Bien sûr, en fin d’épisode, il apprend que le mari de James est bien mort, ce qui a été littéralement ma première pensée quand il a trouvé l’album photo la semaine dernière, mais bon. Pour Levi, c’est une surprise. On verra ce que ça donnera avec le temps. De son côté, Lucas rentre chez lui, prépare une superbe soirée romantique et la passe avec Simone. Incroyable, ils sont donc vraiment en couple désormais ? Tout va bien pour eux ? OK, vu, dommage d’avoir tant gâché leur relation l’an passé.

Jo

Loin de travailler, Jo se retrouve à devoir faire une échographie de plus pour confirmer que tout va bien. C’est l’occasion de papoter avec Link qui envisage déjà d’acheter un mini-van pour les quatre enfants dont ils vont devoir s’occuper. Finalement, Jo préfère donc faire son écho toute seule sans lui. Quand elle le renvoie bosser parce qu’elle n’a pas besoin de sa bonne humeur, on ne peut que deviner que ça va mal se passer.

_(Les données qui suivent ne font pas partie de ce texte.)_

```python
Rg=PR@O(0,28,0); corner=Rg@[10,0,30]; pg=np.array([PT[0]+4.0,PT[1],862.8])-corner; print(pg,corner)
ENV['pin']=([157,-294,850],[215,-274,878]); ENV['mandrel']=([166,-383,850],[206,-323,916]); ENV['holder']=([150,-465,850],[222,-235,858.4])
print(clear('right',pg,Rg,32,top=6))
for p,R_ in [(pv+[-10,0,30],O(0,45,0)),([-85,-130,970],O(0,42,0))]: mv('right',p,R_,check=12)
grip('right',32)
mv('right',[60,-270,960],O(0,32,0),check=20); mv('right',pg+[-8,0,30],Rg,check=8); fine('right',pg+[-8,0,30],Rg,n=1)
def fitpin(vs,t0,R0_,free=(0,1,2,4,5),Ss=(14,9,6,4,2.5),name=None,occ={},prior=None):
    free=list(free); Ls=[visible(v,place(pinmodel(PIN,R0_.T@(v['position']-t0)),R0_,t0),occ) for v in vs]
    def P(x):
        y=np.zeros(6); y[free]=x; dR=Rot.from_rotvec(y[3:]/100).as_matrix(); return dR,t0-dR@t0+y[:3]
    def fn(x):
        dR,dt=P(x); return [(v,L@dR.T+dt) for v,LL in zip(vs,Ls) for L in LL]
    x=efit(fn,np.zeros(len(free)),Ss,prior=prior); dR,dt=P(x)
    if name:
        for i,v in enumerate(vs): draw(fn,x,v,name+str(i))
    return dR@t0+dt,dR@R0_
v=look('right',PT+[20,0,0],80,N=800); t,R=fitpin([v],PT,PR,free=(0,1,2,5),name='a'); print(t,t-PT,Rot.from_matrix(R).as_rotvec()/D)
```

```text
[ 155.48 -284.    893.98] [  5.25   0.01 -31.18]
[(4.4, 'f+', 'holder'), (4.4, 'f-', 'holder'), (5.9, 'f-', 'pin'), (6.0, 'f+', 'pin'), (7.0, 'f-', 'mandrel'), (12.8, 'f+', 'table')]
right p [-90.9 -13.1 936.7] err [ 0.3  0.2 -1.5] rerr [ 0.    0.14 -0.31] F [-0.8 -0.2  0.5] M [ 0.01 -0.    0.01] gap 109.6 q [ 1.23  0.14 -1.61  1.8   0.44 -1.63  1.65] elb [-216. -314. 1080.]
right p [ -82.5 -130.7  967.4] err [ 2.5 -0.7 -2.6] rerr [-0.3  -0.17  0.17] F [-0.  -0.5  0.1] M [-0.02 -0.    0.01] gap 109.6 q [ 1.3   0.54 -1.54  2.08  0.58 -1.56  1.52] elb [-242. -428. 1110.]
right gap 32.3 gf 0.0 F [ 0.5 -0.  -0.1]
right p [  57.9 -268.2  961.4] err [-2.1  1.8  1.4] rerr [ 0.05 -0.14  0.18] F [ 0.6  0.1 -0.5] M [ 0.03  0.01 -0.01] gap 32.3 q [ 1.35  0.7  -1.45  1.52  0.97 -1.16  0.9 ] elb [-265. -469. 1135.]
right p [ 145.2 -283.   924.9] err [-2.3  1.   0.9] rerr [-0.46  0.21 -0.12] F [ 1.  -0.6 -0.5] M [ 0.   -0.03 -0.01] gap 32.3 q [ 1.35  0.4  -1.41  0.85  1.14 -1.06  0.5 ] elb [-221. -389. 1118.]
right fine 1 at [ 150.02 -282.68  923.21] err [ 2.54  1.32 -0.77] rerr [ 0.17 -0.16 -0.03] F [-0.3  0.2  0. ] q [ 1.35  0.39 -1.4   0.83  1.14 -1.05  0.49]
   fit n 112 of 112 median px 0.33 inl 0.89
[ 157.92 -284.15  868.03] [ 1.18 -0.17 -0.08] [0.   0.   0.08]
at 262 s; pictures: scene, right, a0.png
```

J’adore Jo, mais ce ne serait pas forcément une mauvaise chose : eh, si ça permet de revoir Carina parce qu’il y a besoin d’une experte pour gérer la catastrophe… ou même si ça peut donner quelque chose à faire à Amelia pour qu’elle reparle de son horrible grossesse lui faisant donner naissance à un mort-né.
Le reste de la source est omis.